Comparing to the other mausoleums of the medina, Sidi Amar Kammoun mausoleum differs by the hybrid architecture of its minaret which combines both the old local style and Moroccan influences imported by the Hafsids and the Ottomans.

The minaret, of square shape, culminates at a height of 9,30 meters. Its summit is equipped with a platform crowned with merlons2.

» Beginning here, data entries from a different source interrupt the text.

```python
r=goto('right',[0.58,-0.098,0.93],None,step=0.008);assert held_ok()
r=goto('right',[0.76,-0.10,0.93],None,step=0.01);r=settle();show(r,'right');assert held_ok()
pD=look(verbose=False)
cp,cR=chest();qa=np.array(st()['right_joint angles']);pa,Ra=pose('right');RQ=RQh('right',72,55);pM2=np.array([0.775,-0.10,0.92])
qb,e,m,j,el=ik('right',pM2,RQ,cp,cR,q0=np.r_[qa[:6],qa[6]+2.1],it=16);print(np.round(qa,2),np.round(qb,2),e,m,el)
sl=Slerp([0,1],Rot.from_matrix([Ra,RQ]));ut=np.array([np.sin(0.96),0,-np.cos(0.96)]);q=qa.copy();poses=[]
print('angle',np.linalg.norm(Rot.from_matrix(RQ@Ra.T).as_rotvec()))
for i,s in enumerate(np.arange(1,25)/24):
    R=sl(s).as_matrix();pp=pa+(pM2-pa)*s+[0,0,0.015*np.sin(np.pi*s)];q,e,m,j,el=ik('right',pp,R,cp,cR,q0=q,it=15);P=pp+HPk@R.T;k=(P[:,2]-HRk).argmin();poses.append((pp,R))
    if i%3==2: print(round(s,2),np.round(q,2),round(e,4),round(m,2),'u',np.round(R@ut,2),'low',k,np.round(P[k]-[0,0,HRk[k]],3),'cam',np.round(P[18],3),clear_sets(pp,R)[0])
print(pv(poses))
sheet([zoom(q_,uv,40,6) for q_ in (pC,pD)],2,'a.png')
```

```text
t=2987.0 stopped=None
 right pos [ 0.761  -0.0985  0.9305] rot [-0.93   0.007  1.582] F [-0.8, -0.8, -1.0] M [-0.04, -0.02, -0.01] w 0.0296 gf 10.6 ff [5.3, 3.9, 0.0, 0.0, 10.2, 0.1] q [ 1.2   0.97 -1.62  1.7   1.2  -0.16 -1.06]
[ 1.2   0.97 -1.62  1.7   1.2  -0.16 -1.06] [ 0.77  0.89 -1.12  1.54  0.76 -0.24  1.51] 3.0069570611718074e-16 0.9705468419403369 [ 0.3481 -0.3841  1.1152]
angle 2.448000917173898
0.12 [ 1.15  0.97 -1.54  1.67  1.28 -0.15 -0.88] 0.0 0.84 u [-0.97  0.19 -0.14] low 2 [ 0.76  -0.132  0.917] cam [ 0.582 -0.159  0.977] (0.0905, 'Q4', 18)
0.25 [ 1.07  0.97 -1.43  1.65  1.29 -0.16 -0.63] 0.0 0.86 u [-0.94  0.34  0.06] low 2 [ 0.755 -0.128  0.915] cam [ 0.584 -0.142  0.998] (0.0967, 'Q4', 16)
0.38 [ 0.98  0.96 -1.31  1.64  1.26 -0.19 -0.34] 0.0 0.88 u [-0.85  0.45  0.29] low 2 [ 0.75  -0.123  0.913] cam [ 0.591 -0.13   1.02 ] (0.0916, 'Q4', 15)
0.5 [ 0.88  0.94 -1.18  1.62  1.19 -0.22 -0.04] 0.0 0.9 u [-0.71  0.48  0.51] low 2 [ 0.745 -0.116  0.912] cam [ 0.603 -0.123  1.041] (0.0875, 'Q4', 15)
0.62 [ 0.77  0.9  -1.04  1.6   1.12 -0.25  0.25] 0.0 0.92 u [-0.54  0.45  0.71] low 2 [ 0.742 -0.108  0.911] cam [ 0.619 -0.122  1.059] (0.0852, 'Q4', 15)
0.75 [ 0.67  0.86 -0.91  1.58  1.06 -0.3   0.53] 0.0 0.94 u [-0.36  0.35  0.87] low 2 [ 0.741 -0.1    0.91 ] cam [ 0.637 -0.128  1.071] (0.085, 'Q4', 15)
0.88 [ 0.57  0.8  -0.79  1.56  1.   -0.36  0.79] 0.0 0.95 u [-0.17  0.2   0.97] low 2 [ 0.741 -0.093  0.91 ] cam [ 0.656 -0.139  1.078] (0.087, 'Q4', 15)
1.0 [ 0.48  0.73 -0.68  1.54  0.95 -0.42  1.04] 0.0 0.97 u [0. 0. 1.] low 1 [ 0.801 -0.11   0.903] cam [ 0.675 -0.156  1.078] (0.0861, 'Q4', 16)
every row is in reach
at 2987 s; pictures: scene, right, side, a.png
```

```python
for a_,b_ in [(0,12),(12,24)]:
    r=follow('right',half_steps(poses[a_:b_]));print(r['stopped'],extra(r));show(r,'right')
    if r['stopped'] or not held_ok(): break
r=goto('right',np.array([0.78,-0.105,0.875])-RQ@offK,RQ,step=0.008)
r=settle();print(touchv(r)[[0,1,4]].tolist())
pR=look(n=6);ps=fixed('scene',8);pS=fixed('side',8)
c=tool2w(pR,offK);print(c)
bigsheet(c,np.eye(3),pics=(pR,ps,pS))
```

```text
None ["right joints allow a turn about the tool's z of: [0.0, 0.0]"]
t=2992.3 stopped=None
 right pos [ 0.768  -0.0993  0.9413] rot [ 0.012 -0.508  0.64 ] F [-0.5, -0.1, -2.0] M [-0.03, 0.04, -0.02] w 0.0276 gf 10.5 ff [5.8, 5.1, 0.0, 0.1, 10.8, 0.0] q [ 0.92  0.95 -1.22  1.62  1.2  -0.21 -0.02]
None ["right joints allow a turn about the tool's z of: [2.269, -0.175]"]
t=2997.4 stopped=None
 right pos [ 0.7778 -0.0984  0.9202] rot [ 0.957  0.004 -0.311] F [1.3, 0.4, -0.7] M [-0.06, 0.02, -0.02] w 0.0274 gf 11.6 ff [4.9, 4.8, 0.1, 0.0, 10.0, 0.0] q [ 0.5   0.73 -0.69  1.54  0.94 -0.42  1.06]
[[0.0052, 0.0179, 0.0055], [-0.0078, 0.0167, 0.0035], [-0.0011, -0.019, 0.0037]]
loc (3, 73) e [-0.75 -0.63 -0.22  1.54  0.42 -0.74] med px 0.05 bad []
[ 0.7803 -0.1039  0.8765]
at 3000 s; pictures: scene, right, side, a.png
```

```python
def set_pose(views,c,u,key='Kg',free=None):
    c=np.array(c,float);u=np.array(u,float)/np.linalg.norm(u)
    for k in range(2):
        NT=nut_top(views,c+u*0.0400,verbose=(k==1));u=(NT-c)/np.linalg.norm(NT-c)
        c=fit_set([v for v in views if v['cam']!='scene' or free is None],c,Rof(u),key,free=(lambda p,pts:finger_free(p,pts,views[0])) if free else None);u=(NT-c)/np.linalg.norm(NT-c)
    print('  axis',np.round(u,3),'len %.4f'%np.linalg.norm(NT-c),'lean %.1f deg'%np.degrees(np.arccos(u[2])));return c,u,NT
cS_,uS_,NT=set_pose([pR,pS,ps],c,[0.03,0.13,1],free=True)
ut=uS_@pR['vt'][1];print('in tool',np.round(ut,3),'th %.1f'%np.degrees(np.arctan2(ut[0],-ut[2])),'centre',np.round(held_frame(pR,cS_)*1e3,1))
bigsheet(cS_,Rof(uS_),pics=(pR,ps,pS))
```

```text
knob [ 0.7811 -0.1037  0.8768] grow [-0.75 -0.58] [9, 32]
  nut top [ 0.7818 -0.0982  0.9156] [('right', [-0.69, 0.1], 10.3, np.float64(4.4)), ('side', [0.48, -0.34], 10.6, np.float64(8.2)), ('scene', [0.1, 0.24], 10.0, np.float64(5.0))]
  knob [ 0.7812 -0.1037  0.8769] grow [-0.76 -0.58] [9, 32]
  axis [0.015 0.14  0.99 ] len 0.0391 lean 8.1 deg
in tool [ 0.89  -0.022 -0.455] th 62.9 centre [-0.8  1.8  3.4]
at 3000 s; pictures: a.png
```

The north facade of the minaret is decorated with two rectangular commemorative plaques, contiguous just below the engraved calligraphy band. The right plate measures 49 cm high and 25 cm long, while the left, which is currently at risk of losing all its details, is 50 cm high and 25 cm long. The texts of nine lines each are written with a partially punctuated Tunisian style. Apart from these plates, the facades are richly decorated with moldings, serrations and architectural elements.

== Sidi Amar Kammoun ==
Sidi Amar Kammoun represents one of the most important icons of Sfaxian Sufism of the 18th century. Nowadays, it still keeps very important place in the Sfaxian community. Mahmoud Megdiche has devoted a big part of his book Nouzhat El Anthar (Arabic: نزهة الأنظار) to highlight his qualities and accomplishments.

He received much of his education from his master, Sheikh Sidi Ameur El Mzoughi, and was very close to Murad II Bey.